How To Create Stable, Fair and Free Relationships

True connection begins with you

As originally published in Change Your Mind Change Your Life on Medium.com.

I was 13 when I was sent to boarding school. That’s where I discovered the incredible freedom that came from running — both literally and emotionally. The track became my sanctuary, my space to process the chaos I didn’t yet know how to name. Years later, I realised it wasn’t just the speed or the sweat that kept me going — it was the feeling of peace and self-trust it gave me. I didn’t know it then, but that was the beginning of learning what it means to have a relationship with myself.

Creating free, fair, and emotionally stable relationships starts there — with you. Most of us grow up absorbing the beliefs of our families, society, and early experiences. For me, that meant learning to be obedient, never quit, and that my worth was tied to what others thought of me. It also meant tolerating pain, emotionally abandoning myself, and ignoring red flags until my body screamed for help.

Eventually, I reached a breaking point. After surviving a series of abusive relationships — one so toxic it landed me in the hospital multiple times — I finally quit. That decision saved my life. Because sometimes quitting isn’t weakness. Sometimes quitting is power.

There’s no point in explaining your absence to someone who didn’t value your presence. That’s a lesson I learned the hard way. It taught me to stop justifying my worth to people who couldn’t see it. And to shift my energy inward, toward healing, rather than outward, toward pleasing.

When I began my journey back to coaching, I dove into the world of personal development with an open heart and relentless determination. I got certified as an Integrative Nutrition Health Coach, RTT Practitioner, and Hypnotherapist. And I finally understood the key to lasting relationships: you attract what you believe you deserve.

Other people’s behaviour is not a reflection of who you are. It’s your perception of their behaviour that is.
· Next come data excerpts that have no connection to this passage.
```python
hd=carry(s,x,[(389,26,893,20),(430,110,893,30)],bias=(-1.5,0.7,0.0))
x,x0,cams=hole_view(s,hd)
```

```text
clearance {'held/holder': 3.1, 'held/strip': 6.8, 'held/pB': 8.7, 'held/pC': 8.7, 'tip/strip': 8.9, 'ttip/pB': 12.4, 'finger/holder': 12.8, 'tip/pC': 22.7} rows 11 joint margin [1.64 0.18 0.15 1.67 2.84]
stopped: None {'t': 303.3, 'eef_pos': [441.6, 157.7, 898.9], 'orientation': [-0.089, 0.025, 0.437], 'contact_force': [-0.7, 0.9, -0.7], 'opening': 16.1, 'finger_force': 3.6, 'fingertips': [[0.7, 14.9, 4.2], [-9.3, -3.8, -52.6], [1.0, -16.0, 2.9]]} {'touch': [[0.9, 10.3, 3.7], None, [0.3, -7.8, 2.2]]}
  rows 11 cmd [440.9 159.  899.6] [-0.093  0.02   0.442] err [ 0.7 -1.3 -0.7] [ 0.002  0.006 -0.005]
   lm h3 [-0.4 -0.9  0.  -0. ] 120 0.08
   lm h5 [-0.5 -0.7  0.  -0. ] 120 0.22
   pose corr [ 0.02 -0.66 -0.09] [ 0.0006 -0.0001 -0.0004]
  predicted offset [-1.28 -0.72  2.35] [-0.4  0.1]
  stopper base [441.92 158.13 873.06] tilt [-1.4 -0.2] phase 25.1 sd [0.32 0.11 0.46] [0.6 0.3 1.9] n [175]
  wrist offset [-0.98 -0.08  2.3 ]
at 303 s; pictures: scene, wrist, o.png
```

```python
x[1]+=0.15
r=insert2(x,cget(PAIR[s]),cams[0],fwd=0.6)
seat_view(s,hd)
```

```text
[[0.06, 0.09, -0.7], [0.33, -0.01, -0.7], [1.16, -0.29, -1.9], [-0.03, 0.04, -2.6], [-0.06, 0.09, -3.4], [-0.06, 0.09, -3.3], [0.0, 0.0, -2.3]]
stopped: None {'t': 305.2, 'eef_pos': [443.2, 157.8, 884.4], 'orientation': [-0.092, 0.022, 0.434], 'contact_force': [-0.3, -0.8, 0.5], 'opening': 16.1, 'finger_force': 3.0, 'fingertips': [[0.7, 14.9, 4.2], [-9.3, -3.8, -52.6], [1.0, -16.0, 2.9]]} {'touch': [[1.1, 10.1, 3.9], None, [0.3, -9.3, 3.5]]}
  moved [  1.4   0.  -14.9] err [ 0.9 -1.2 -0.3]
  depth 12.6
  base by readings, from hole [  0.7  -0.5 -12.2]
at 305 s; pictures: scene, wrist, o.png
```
That single realisation unlocked a deep shift in my inner world. The way we interpret someone’s actions often reveals more about our own wounds than theirs. Are they distant — or are you afraid of intimacy? Are they unreliable — or do you still believe you’re not worth showing up for?

In learning to love and understand myself, I developed a few key practices that helped me build healthier relationships:

  1. Listen to your body. It always knows. Discomfort is information. Fatigue is wisdom. Your nervous system remembers things your mind wants to forget.

  2. Say what you mean. The Law of Attraction hears your real meaning. If you pretend to be okay when you’re not, you’ll continue to attract situations that reflect that disconnect.

  3. Set boundaries, and respect them. Not out of fear, but out of self-respect. Boundaries are the container that allow love to grow safely.

  4. Stop chasing closure from people who don’t matter. Their disrespect and disregard for you was your closure.

  5. Redefine family and love. Some of my deepest connections today are with people I met later in life. Don’t let biology or tradition define who deserves access to your heart.

Healing is not linear, and growth is often uncomfortable. But if you’re willing to look honestly at your patterns — and have the courage to change the story — you can build relationships that are deeply fair, fiercely loyal, and beautifully free.

You are not broken. You are becoming.

So wherever you are in your journey, always remember that YOU ARE ENOUGH. Not when you fix yourself. Not when they love you. Now. As you are.

And the love you seek? It starts with the relationship you build with yourself.